Street sense

VACANCY created and performed by the company, directed by Charles Roy. Presented by the Creative Ensemble in association with.


VACANCY created and performed by the company, directed by Charles Roy. Presented by the Creative Ensemble in association with Peter McKinnon at 372 Dufferin (south of Queen). Runs to May 21, Wednesday-Friday 8 pm, Saturday 8 and 11 pm. $20, stu/srs/sex trade workers $10. 416-505-4619. Rating: NNN Rating: NNN

Vacancy’s performers take you for a walk on the wild side of an impoverished area of 80s Vancouver.

The 18 writer/actors who make up the Creative Ensemble, recent York grads, remount this piece about a neighbourhood from which dozens of women disappeared over a period of years.

If it sounds familiar, the situation also inspired Marie Clements’s The Unnatural And Accidental Women, which Native Earth and Buddies staged last November.

In Vacancy, though, the split focus is on the men and women who live in the area, those who police it and those who want to clean it up.

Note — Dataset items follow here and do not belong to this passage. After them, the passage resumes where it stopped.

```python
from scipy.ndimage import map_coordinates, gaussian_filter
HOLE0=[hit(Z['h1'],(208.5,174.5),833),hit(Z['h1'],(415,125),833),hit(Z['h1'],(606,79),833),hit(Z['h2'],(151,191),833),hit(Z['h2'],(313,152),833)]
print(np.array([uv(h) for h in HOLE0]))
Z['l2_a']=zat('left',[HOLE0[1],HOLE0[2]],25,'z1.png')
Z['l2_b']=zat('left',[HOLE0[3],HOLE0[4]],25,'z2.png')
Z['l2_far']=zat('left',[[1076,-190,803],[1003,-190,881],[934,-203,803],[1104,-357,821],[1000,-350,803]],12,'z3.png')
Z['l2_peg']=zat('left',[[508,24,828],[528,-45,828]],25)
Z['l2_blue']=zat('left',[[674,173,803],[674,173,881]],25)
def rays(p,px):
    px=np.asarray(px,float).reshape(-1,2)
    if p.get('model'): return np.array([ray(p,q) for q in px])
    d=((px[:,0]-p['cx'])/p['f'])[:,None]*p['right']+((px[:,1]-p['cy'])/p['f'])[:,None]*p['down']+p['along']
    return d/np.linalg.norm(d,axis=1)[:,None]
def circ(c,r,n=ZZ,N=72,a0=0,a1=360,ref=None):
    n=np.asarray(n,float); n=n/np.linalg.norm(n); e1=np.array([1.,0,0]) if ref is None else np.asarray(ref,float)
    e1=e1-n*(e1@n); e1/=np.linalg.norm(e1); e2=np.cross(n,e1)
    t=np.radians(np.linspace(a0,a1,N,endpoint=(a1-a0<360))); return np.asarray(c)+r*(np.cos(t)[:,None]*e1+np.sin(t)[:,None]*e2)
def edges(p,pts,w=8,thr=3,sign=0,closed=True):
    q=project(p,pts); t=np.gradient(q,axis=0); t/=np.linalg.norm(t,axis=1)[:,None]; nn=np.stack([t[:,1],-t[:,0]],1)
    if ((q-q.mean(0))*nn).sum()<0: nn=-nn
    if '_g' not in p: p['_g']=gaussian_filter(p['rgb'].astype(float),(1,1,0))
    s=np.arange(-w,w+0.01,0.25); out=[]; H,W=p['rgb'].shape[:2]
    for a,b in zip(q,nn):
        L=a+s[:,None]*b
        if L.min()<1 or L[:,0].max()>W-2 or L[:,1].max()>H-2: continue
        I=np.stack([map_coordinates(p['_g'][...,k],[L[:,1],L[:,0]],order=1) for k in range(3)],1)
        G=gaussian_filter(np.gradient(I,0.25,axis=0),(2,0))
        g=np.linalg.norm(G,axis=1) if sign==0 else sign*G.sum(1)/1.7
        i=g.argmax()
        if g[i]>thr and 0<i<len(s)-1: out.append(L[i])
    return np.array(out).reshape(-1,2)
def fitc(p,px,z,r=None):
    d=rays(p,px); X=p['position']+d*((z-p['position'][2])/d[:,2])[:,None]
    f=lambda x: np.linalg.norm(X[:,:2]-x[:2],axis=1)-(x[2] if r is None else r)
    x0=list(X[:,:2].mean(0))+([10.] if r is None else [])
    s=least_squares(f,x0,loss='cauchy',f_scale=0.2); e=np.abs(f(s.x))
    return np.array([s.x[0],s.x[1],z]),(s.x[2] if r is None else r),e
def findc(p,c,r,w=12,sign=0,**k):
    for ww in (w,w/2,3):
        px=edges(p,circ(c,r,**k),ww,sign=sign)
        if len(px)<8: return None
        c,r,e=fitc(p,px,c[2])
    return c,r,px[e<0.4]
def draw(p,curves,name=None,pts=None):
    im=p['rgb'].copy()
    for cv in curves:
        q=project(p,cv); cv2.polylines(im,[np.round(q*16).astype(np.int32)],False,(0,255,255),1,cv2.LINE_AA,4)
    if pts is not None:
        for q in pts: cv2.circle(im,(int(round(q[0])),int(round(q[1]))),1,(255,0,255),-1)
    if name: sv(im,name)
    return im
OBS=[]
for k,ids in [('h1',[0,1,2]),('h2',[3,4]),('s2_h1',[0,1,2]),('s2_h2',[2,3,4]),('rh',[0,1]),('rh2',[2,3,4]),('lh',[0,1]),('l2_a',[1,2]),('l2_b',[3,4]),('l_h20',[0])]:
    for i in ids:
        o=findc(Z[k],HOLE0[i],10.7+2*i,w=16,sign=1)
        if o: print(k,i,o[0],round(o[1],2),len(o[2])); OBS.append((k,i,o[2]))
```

It’s a sometimes harrowing, intentionally multi-faceted production, designed by Laura Gardner and lit by Jason Hand . The audience, standing for the 90-minute show, is guided through multiple playing areas in a dingy, pillar-filled warehouse space.

Prostitutes, addicts, johns, academics and city planners present us with different viewpoints about the neighbourhood called Low Track by its residents. Don’t be surprised if you’re pulled into the action at some point.

The environment is marvellous, and director Charles Roy makes good use of it, but the script is sometimes overwritten, awkward rather than engaging, especially in its more lyrical, imagistic flights. Some narratives and characters are better developed than others, but that’s not surprising given the number of stories.

Several performances stand out, including those of Sarah Dineen as a developmentally challenged woman, Julia Ainsworth as a sharp-tongued sex worker, Tom Kerr as a sensitive, poetry-reciting policeman who uses a pack of gum to help in his work and Cassandra Togneri as a young hooker he protects.

The most haunting is Sadie St. Denis , caught in a plastic-and-graffiti limbo, a ghostly victim of the area’s faceless, murderous monster. There’s a directness and simplicity in her work that lingers long after the audience leaves the warehouse.